10 Salah satu daerah dengan cadangan plasma nutfah kelapa yang cukup besar adalah Kabupaten Banyumas yang memiliki beberapa kultivar lokal seperti kelapa genjah entok dan kelapa dalam Banyumas, meskipun kedua jenis kultivar tersebut belum dilepas oleh Pemerintah Indonesia. Sampai saat ini, upaya konservasi kelapa di wilayah Banyumas belum pernah dilakukan termasuk dengan menggunakan teknik kriopreservasi. Oleh karena itu pada penelitian ini dilaporkan upaya penyimpanan embrio kelapa yang ditemukan di Kabupaten Banyumas dengan menggunakan teknik kriopreservasi dengan menggunakan pendekatan dehidrasi. 1.2 Tujuan Penelitian Penelitian ini bertujuan untuk mencari lama waktu dehidrasi embrio kelapa yang tepat untuk digunakan dalam program konservasi kelapa Banyumas (Cocos nucifera L.) melalui teknik kriopreservasi. 1.3 Manfaat Penelitian Dengan adanya penelitian ini diharapkan dapat memberikan manfaat sebagai berikut : 1. Bagi Ilmu Pengetahuan Penelitian ini diharapkan dapat memberikan informasi di bidang konservasi, khususnya teknik penyimpanan plasma nutfah embrio kelapa Banyumas (Cocos nucifera L.) melalui teknik kriopreservasi. 2. Bagi Program Studi Pendidikan Biologi Universitas Muhammadiyah Purwokerto Sebagai tambahan referensi berkaitan dengan permasalahan yang terjadi di dalam teknik kriopreservasi embrio kelapa Banyumas (Cocos nucifera L.) pada penelitian berikutnya, sehingga diharapkan akan muncul peneliti-peneliti yang lebih baik lagi.
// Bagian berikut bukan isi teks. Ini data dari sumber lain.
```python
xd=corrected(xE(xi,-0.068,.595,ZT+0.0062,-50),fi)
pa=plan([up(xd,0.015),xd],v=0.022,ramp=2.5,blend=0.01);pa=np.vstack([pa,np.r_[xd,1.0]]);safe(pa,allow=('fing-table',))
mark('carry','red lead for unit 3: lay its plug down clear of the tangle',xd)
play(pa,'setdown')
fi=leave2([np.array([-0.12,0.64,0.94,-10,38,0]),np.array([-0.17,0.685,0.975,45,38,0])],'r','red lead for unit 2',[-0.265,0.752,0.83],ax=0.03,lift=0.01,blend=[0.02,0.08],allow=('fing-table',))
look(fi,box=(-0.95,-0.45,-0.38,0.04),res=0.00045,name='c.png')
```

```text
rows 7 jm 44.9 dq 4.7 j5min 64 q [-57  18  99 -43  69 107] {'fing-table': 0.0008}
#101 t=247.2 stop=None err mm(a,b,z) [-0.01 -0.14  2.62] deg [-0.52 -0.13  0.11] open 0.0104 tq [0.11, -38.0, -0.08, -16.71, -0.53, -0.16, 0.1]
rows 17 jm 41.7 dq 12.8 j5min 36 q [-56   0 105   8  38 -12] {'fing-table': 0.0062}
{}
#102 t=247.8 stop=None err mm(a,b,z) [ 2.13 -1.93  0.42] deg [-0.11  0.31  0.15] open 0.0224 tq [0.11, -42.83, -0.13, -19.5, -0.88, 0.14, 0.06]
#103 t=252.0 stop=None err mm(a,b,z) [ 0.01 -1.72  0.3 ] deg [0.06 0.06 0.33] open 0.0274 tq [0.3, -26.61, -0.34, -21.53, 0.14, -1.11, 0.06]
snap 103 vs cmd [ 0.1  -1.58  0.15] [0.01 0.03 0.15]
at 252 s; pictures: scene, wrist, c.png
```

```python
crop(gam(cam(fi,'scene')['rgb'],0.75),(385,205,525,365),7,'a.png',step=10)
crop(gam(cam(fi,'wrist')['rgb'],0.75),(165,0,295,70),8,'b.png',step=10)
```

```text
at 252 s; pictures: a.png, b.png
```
11 3. Bagi Masyarakat Dengan keberhasilan penelitian ini, maka diharapkan akan mampu menyediakan teknik penyimpanan plasma nutfah embrio kelapa Banyumas (Cocos nucifera L.) melalui teknik kriopreservasi yang sederhana. 4. Bagi Penulis Menambah Pengetahuan, pengalaman, dan ilmu pengetahuan tentang konservasi pada umumnya dan kriopreservasi embrio pada khususnya.